38 Pursuant to s 64(2) of the Compensation Act costs will be awarded in accordance with scale E in the County Court of Victoria. However, having regard to my comments with respect to the evidence of Dr Mendelson I propose to reserve the question whether I should allow that part of the applicant's costs that relates to the report by and evidence of Dr Mendelson. I am reserving that question because of the failure by the applicant to make a copy of Dr Mendelson's report available to the respondent and to the Tribunal prior to the hearing [cf Re Barton and Australian Broadcasting Commission (1982) 5 ALN No 26 and because of the fact that, for the reasons I have given, I have not been assisted by Dr Mendelson's evidence.

39 In an administrative review jurisdiction where there are no pleadings, it is of the utmost importance, in my view, to ensure that both sides are properly informed, before the hearing, as to the nature of the issues to be raised. The present case is a good illustration of the confusion created by the last minute production of a medical report which casts doubt upon the basis on which the case is presented for review.

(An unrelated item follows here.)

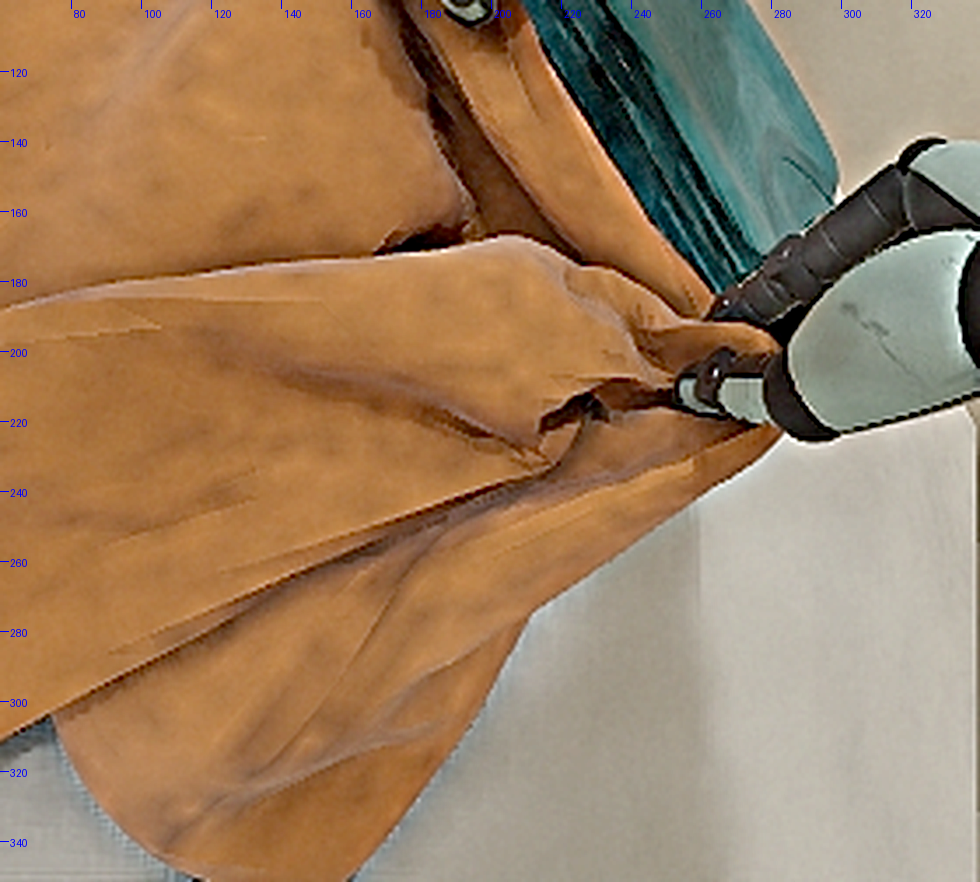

40 I will give leave to both parties to submit a written submission to the Tribunal within 14 days from the date on which the decision in this matter is handed down as to whether the costs of Dr Mendelson's evidence should be allowed. If either party requests in its written submission that an opportunity for an oral hearing be allowed, I will consider convening a telephone hearing on a suitable date to hear final oral submissions on the question.

41 In conclusion, I should say that I have not found it necessary to deal with the submissions made by counsel as to where the onus of proof on particular issues in this matter was thought to lie. The rules as to onus of proof which have been judicially developed as a means of resolving the issues that arise in adversarial litigation are part of the rules of evidence [see Phipson on Evidence , 12th ed Chapter 4; cf Ladic v Capital Territory Health Commission (1982) 5 ALN No 45]. This Tribunal is expressly not bound by such rules [see s 33(1)(c) of the Administrative Appeals Tribunal Act 1975]. Whilst the Tribunal may be guided by the rules of evidence, a rigid adherence to judicial rules as to onus is incompatible, in my view, with the principles of administrative review by reference to which the Tribunal is required to exercise its functions (cf Drake v Minister for Immigration and Ethnic Affairs , supra) In this regard I respectfully agree with the observations of my colleague, Deputy President Todd in Re Holbrook and Australian Postal Commission (1983) 5 ALN No 35 (see para 23) which I adopt without repeating. It should not be assumed, therefore, that in exercising its administrative review functions in matters under the Compensation Act the Tribunal will regard itself as constrained by rules as to onus of proof in arriving at what is the right or preferable decision in a particular case. To what extent those rules, or more precisely the principles underlying them, may be relevant in proceedings before the Tribunal under the Compensation Act will need to be worked out as particular issues arise [cf Re Kevin and Minister for the Capital Territory (1979) 2 ALD 238].